Embedded multi-core processors improve performance significantly and are desirable in many application-fields. This in particular includes safety-critical real-time systems, which typically require a deterministic temporal behavior. However, even tasks without dependencies running on different cores can interfere due to, sometimes hidden, shared hardware resources, such as common memories or buses. Consequently, only a pessimistic assumption of the worst-case execution time (WCET) that incorporates interference can be given. Hence, the aspired performance gain fizzles out in the poor temporal analyzability. Based on the fact that in safety-critical systems all tasks and their dependencies are known at compile-time, this paper presents an approach to generate application-specific, deterministic multi-core processor architectures for these systems. Thereby safety-critical tasks are executed on dedicated Deterministic Execution Units (DEUs) including lightweight, deterministic processor cores, bus systems, memories and peripherals. The remaining soft real-time tasks are executed on a general purpose multi-core processor that offers performance over determinism. Consequently, timing analysis for hard real-time tasks is significantly simplified, since interferences caused by shared resources and scheduling are effectively eliminated. To show the benefits of our approach, an application-specific architecture for a flight controller was generated and compared to an ARM Cortex-A9 dual-core as reference. Overall, we were able to significantly improve temporal properties of safety-critical tasks while preserving the overall performance for soft real-time tasks.

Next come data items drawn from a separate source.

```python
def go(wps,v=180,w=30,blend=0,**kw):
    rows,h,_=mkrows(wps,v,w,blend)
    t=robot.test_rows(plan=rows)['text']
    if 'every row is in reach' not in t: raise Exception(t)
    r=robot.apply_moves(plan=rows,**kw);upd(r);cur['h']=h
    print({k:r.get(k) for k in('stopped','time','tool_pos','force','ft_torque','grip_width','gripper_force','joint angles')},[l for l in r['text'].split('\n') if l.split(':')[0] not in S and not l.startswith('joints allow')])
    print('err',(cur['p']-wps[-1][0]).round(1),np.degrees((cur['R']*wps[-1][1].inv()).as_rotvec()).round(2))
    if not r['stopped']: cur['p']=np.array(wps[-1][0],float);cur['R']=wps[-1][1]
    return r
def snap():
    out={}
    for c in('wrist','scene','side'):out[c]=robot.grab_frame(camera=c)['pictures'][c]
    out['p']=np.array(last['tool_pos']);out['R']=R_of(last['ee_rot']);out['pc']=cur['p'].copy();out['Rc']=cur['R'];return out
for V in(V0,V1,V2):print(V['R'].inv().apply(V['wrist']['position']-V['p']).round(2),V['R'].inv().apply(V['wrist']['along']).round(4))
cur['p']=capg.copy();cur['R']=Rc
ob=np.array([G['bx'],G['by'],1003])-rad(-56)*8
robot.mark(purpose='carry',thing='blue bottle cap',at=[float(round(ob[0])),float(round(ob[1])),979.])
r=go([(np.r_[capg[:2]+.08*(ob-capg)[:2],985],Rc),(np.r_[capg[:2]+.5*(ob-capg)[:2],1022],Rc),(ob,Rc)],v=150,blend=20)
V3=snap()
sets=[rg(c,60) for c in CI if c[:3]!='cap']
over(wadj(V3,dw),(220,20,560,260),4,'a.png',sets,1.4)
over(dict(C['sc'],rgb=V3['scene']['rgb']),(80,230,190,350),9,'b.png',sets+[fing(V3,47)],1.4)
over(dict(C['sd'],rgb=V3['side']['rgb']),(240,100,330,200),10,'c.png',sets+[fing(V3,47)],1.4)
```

Design by uncertainty: Towards the use of measurement uncertainty in real-time systems

Real-time systems usually incorporate a wide variety of challenges: A control engineer, for example, aims for the highest possible control quality achievable. Here, one key element is to minimise the uncertainty of the measurements. This, to put it simple, is the noise of sensor data, which has a negative effect on control. Although measurement uncertainty is well treated in control theory, it is usually ignored in common real-time architectures where temporal properties are the prevalent criteria. Consequently, the communication between control engineers and real-time specialists is rather one way, revolving around deadlines and sampling periods. However, on closer examination, many real-time properties are derived from the measurement uncertainty aspired by the control engineer. Conversely, temporal variations, virtually inevitable in practice, can be represented as measurement uncertainty as well. Tackling the measurement uncertainty should therefore be an interdisciplinary task: The control system respects the actual run-time conditions instead of estimating them. Likewise, the real-time system considers measurement uncertainty rather than blindly sticking to deadlines. In this paper we present an uncertainty-centric approach to leverage measurement uncertainty in real-time architectures, not only at design time but also at run-time. Using measurement uncertainty as an explicit interface minimises the gap between real-time specialists and control engineers and facilitates a modular and flexible system design. Our preliminary results are promising and show the ease of use and the applicability to existing systems.